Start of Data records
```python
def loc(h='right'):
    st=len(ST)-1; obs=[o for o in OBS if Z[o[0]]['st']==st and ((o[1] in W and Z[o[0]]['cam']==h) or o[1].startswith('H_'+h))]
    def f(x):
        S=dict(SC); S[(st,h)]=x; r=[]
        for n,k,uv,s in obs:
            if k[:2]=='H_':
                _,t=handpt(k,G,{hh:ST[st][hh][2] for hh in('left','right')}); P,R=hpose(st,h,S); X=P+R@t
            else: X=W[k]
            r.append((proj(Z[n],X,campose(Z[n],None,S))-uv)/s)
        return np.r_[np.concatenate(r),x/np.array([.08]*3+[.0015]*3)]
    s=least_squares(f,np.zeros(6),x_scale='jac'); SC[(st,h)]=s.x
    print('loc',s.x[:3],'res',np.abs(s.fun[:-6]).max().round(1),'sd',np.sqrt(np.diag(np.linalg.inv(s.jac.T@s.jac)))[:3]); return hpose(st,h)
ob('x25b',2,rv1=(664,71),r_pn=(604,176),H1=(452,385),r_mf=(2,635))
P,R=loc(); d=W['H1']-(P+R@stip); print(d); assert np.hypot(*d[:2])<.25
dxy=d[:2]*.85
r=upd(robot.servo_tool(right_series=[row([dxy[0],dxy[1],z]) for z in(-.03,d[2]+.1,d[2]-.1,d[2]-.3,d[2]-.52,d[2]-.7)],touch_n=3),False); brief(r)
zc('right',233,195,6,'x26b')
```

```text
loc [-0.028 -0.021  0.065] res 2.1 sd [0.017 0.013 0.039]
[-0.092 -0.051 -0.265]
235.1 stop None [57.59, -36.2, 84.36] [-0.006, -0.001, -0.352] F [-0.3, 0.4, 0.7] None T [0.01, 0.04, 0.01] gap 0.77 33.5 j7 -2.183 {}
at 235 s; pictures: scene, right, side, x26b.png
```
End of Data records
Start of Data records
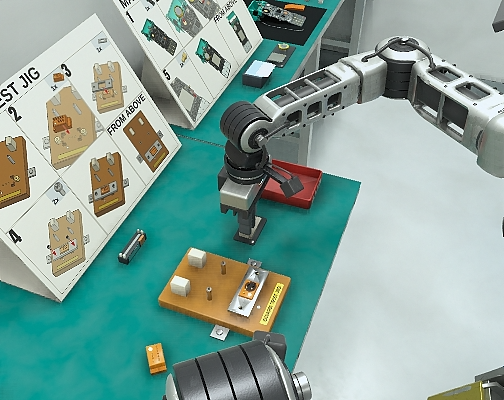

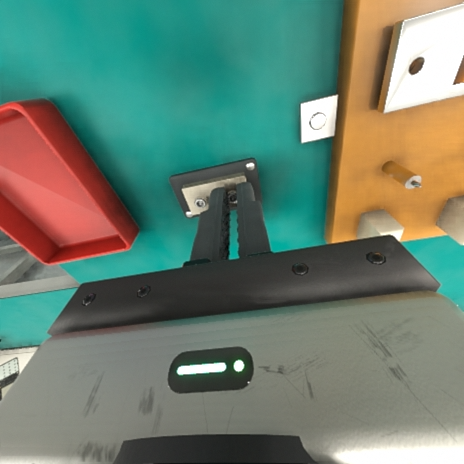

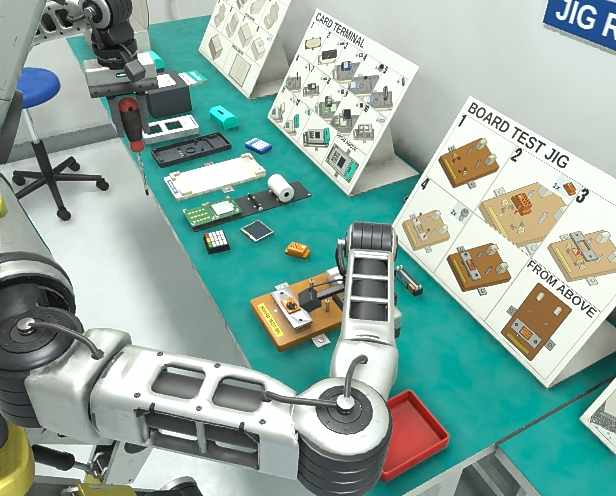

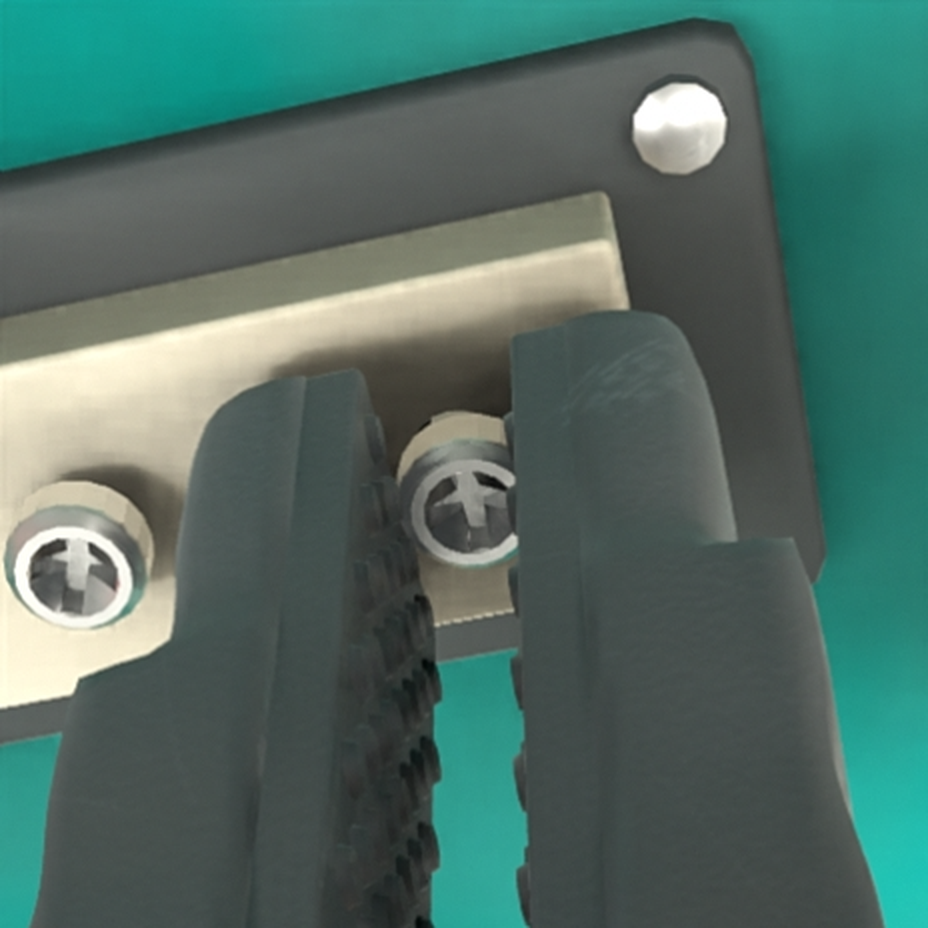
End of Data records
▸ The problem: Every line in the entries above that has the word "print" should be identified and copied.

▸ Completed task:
    print('loc',s.x[:3],'res',np.abs(s.fun[:-6]).max().round(1),'sd',np.sqrt(np.diag(np.linalg.inv(s.jac.T@s.jac)))[:3]); return hpose(st,h)
P,R=loc(); d=W['H1']-(P+R@stip); print(d); assert np.hypot(*d[:2])<.25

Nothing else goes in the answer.